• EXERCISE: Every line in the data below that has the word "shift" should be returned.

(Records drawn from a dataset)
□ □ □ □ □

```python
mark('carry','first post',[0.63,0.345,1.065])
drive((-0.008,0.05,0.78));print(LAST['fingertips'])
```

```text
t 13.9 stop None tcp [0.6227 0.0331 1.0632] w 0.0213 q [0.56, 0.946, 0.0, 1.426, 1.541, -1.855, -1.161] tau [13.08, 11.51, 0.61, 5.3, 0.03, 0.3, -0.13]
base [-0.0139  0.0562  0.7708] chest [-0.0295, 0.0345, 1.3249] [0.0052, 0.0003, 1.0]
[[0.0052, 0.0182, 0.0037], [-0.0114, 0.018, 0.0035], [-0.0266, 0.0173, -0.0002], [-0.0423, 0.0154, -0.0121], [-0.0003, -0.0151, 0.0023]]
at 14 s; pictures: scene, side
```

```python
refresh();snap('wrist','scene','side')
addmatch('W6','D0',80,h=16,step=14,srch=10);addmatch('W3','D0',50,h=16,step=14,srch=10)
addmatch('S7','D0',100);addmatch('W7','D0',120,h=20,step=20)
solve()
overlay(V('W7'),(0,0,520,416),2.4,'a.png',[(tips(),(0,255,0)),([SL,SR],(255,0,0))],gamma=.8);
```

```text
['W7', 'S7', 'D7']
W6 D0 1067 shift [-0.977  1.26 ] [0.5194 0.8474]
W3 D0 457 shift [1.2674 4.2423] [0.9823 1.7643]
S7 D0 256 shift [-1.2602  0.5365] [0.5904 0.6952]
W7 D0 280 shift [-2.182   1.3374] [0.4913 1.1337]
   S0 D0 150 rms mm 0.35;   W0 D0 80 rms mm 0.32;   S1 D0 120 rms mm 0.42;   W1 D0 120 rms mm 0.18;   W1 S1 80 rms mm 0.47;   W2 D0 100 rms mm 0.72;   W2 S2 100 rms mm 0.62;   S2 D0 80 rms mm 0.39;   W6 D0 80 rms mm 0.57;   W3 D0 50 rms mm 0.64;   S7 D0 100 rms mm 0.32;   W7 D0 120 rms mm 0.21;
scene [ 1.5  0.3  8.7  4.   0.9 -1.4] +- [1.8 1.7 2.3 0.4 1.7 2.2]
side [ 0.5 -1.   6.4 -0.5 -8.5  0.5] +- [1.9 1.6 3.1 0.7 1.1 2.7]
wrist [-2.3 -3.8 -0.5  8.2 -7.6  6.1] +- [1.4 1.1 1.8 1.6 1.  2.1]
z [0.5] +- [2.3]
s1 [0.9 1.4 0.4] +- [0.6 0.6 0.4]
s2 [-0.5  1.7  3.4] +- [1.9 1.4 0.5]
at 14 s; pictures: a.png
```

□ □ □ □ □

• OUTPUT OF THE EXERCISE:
W6 D0 1067 shift [-0.977  1.26 ] [0.5194 0.8474]
W3 D0 457 shift [1.2674 4.2423] [0.9823 1.7643]
S7 D0 256 shift [-1.2602  0.5365] [0.5904 0.6952]
W7 D0 280 shift [-2.182   1.3374] [0.4913 1.1337]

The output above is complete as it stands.